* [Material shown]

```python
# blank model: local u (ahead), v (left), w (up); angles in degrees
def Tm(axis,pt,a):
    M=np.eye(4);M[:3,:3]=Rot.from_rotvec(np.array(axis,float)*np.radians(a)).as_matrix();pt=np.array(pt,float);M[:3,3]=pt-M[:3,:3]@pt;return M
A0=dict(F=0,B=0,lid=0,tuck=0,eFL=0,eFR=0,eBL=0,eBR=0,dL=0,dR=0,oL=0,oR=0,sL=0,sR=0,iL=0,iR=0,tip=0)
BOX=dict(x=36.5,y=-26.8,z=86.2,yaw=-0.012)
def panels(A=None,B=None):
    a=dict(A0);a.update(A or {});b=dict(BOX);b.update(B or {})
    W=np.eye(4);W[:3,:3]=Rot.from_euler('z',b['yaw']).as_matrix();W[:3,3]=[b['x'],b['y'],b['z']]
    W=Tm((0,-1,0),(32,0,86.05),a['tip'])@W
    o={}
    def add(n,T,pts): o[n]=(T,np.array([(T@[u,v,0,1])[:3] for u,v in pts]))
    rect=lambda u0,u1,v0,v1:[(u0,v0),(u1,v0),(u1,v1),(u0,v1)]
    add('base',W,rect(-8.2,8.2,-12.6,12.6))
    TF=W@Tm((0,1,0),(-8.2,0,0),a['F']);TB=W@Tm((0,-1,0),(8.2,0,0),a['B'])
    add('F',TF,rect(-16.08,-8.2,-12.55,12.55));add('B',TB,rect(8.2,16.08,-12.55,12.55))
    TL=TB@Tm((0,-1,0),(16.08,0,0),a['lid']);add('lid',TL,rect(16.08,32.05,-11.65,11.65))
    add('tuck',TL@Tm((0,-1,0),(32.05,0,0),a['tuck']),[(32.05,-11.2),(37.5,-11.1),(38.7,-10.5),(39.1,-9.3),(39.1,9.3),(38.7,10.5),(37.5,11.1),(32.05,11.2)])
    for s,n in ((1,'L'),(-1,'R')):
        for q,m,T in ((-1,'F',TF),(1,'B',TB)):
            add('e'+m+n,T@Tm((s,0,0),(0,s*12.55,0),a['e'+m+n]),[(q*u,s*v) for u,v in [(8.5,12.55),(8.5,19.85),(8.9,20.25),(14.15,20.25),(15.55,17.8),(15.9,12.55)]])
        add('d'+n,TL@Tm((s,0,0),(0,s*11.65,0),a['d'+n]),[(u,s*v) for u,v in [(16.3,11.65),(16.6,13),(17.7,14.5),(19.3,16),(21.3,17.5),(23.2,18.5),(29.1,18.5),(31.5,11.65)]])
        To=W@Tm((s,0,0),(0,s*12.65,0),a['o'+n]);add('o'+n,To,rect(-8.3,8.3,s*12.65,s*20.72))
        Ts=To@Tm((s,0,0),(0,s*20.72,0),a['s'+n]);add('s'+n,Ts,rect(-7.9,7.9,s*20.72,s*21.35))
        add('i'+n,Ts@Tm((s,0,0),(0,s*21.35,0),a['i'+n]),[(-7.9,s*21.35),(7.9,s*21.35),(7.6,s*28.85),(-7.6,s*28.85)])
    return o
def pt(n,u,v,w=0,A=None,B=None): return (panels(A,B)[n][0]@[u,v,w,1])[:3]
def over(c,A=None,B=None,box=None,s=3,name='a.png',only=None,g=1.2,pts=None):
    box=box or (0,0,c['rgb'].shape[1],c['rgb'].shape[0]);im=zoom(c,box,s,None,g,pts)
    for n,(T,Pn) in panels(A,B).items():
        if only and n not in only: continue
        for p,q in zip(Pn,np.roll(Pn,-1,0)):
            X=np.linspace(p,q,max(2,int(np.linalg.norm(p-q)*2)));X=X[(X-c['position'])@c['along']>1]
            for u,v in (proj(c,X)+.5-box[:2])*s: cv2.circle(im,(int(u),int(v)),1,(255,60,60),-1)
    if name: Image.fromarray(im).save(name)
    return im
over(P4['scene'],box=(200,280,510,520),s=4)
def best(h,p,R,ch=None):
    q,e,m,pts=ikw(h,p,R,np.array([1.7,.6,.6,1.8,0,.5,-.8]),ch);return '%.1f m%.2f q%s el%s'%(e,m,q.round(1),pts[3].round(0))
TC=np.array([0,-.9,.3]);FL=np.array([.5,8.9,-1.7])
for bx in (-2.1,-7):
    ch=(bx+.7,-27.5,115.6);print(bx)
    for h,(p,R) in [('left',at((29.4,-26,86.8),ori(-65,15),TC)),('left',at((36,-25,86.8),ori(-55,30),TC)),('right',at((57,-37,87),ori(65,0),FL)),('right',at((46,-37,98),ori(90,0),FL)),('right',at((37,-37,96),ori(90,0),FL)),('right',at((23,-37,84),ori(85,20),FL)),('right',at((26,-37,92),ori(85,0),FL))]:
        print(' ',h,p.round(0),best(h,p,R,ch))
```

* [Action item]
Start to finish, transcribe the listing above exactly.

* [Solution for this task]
```python
# blank model: local u (ahead), v (left), w (up); angles in degrees
def Tm(axis,pt,a):
    M=np.eye(4);M[:3,:3]=Rot.from_rotvec(np.array(axis,float)*np.radians(a)).as_matrix();pt=np.array(pt,float);M[:3,3]=pt-M[:3,:3]@pt;return M
A0=dict(F=0,B=0,lid=0,tuck=0,eFL=0,eFR=0,eBL=0,eBR=0,dL=0,dR=0,oL=0,oR=0,sL=0,sR=0,iL=0,iR=0,tip=0)
BOX=dict(x=36.5,y=-26.8,z=86.2,yaw=-0.012)
def panels(A=None,B=None):
    a=dict(A0);a.update(A or {});b=dict(BOX);b.update(B or {})
    W=np.eye(4);W[:3,:3]=Rot.from_euler('z',b['yaw']).as_matrix();W[:3,3]=[b['x'],b['y'],b['z']]
    W=Tm((0,-1,0),(32,0,86.05),a['tip'])@W
    o={}
    def add(n,T,pts): o[n]=(T,np.array([(T@[u,v,0,1])[:3] for u,v in pts]))
    rect=lambda u0,u1,v0,v1:[(u0,v0),(u1,v0),(u1,v1),(u0,v1)]
    add('base',W,rect(-8.2,8.2,-12.6,12.6))
    TF=W@Tm((0,1,0),(-8.2,0,0),a['F']);TB=W@Tm((0,-1,0),(8.2,0,0),a['B'])
    add('F',TF,rect(-16.08,-8.2,-12.55,12.55));add('B',TB,rect(8.2,16.08,-12.55,12.55))
    TL=TB@Tm((0,-1,0),(16.08,0,0),a['lid']);add('lid',TL,rect(16.08,32.05,-11.65,11.65))
    add('tuck',TL@Tm((0,-1,0),(32.05,0,0),a['tuck']),[(32.05,-11.2),(37.5,-11.1),(38.7,-10.5),(39.1,-9.3),(39.1,9.3),(38.7,10.5),(37.5,11.1),(32.05,11.2)])
    for s,n in ((1,'L'),(-1,'R')):
        for q,m,T in ((-1,'F',TF),(1,'B',TB)):
            add('e'+m+n,T@Tm((s,0,0),(0,s*12.55,0),a['e'+m+n]),[(q*u,s*v) for u,v in [(8.5,12.55),(8.5,19.85),(8.9,20.25),(14.15,20.25),(15.55,17.8),(15.9,12.55)]])
        add('d'+n,TL@Tm((s,0,0),(0,s*11.65,0),a['d'+n]),[(u,s*v) for u,v in [(16.3,11.65),(16.6,13),(17.7,14.5),(19.3,16),(21.3,17.5),(23.2,18.5),(29.1,18.5),(31.5,11.65)]])
        To=W@Tm((s,0,0),(0,s*12.65,0),a['o'+n]);add('o'+n,To,rect(-8.3,8.3,s*12.65,s*20.72))
        Ts=To@Tm((s,0,0),(0,s*20.72,0),a['s'+n]);add('s'+n,Ts,rect(-7.9,7.9,s*20.72,s*21.35))
        add('i'+n,Ts@Tm((s,0,0),(0,s*21.35,0),a['i'+n]),[(-7.9,s*21.35),(7.9,s*21.35),(7.6,s*28.85),(-7.6,s*28.85)])
    return o
def pt(n,u,v,w=0,A=None,B=None): return (panels(A,B)[n][0]@[u,v,w,1])[:3]
def over(c,A=None,B=None,box=None,s=3,name='a.png',only=None,g=1.2,pts=None):
    box=box or (0,0,c['rgb'].shape[1],c['rgb'].shape[0]);im=zoom(c,box,s,None,g,pts)
    for n,(T,Pn) in panels(A,B).items():
        if only and n not in only: continue
        for p,q in zip(Pn,np.roll(Pn,-1,0)):
            X=np.linspace(p,q,max(2,int(np.linalg.norm(p-q)*2)));X=X[(X-c['position'])@c['along']>1]
            for u,v in (proj(c,X)+.5-box[:2])*s: cv2.circle(im,(int(u),int(v)),1,(255,60,60),-1)
    if name: Image.fromarray(im).save(name)
    return im
over(P4['scene'],box=(200,280,510,520),s=4)
def best(h,p,R,ch=None):
    q,e,m,pts=ikw(h,p,R,np.array([1.7,.6,.6,1.8,0,.5,-.8]),ch);return '%.1f m%.2f q%s el%s'%(e,m,q.round(1),pts[3].round(0))
TC=np.array([0,-.9,.3]);FL=np.array([.5,8.9,-1.7])
for bx in (-2.1,-7):
    ch=(bx+.7,-27.5,115.6);print(bx)
    for h,(p,R) in [('left',at((29.4,-26,86.8),ori(-65,15),TC)),('left',at((36,-25,86.8),ori(-55,30),TC)),('right',at((57,-37,87),ori(65,0),FL)),('right',at((46,-37,98),ori(90,0),FL)),('right',at((37,-37,96),ori(90,0),FL)),('right',at((23,-37,84),ori(85,20),FL)),('right',at((26,-37,92),ori(85,0),FL))]:
        print(' ',h,p.round(0),best(h,p,R,ch))
```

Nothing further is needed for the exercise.